Why Industrial Parks in Tanzania Have Slow Uptake, and How to Improve It

Why Industrial Parks in Tanzania Have Slow Uptake, and How to Improve It

Despite strategic locations and government support, uptake by investors remains slow. Understanding the barriers to utilization is key to unlocking their full potential for industrialization.

Industrial Parks vs. Reality

Industrial parks and Special Economic Zones (SEZs) are intended to attract manufacturers, create jobs, and boost exports. In Tanzania, parks in Kibaha, Kurasini, Bagamoyo, Morogoro, and other regions hold immense potential. Despite strategic locations and government support, uptake by investors remains slow. Understanding the barriers to utilization is key to unlocking their full potential for industrialization, economic growth, and employment creation.

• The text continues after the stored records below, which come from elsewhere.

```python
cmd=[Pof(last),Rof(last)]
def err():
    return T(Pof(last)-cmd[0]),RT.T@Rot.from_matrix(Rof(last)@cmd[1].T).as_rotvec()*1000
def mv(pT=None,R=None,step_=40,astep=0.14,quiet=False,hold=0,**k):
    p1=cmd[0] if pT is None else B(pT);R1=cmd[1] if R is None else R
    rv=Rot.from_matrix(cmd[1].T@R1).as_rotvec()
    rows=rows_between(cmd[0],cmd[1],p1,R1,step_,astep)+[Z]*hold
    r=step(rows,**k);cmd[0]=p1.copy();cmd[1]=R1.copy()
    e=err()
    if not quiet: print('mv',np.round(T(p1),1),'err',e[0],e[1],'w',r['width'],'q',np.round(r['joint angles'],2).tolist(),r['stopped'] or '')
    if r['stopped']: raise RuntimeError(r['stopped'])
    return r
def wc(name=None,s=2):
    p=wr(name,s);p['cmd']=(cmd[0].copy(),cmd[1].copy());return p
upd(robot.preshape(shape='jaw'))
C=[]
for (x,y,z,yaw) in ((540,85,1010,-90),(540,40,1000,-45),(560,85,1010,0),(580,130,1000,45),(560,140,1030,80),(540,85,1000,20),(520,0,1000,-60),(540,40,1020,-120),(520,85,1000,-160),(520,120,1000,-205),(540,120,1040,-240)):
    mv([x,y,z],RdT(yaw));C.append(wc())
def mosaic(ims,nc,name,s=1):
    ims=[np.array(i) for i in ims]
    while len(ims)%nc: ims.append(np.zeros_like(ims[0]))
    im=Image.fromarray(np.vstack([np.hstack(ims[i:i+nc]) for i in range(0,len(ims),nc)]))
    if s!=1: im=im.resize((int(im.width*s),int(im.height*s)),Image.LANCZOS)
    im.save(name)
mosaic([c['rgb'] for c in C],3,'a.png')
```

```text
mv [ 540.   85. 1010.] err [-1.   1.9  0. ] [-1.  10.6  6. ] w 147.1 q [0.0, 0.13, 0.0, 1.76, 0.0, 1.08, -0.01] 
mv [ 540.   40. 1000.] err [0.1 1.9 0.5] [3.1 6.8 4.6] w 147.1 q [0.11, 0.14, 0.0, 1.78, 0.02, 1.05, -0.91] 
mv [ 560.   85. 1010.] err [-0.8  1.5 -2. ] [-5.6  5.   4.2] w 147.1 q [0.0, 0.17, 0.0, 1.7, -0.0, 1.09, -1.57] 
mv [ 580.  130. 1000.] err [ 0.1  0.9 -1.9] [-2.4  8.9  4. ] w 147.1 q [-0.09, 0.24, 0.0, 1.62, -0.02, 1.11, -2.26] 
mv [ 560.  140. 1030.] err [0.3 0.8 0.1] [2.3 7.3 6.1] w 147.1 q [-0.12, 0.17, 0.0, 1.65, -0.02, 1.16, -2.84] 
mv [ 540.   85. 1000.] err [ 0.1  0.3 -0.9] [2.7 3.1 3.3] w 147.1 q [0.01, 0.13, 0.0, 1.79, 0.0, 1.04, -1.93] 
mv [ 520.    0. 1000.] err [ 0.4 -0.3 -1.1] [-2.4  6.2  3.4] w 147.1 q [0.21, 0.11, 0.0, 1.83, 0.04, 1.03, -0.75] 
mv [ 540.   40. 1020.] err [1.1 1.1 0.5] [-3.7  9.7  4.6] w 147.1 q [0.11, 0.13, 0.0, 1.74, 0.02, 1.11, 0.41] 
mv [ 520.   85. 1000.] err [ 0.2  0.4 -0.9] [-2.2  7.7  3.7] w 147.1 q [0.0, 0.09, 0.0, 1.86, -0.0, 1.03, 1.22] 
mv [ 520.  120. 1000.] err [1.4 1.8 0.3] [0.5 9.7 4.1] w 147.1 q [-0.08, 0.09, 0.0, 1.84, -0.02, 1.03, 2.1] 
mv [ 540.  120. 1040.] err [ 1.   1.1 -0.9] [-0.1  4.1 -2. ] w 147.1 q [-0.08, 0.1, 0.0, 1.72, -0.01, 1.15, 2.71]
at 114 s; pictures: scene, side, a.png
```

1. Infrastructure Not Fully Ready

Many industrial parks lack essential infrastructure, which discourages potential investors. Reliable electricity is critical for factories, yet frequent outages increase operational costs and risk. Water supply remains inconsistent in some parks, limiting industrial activities that require large volumes for production. Waste treatment and effluent management systems are also insufficient, raising concerns about environmental compliance. Internal roads and transport networks within the parks are often underdeveloped, reducing efficiency in moving goods. Moreover, ICT connectivity remains limited, which is particularly challenging for technology-based industries and modern manufacturing operations. Without fully operational utilities, investors are reluctant to commit capital to these parks.

2. High Cost of Setting Up Factories

The financial barrier to entry is another major reason for slow uptake. Many investors face high initial costs when establishing factories in industrial parks. Land lease rates in SEZs are often expensive, adding a significant fixed cost. Import duties on machinery and equipment further increase the investment needed before operations can begin. Construction costs for buildings and industrial facilities are high, and slow approval of industrial loans from financial institutions makes it difficult for medium-sized local investors to participate. As a result, only large multinational companies with significant capital are able to enter these parks easily, leaving smaller domestic investors underserved.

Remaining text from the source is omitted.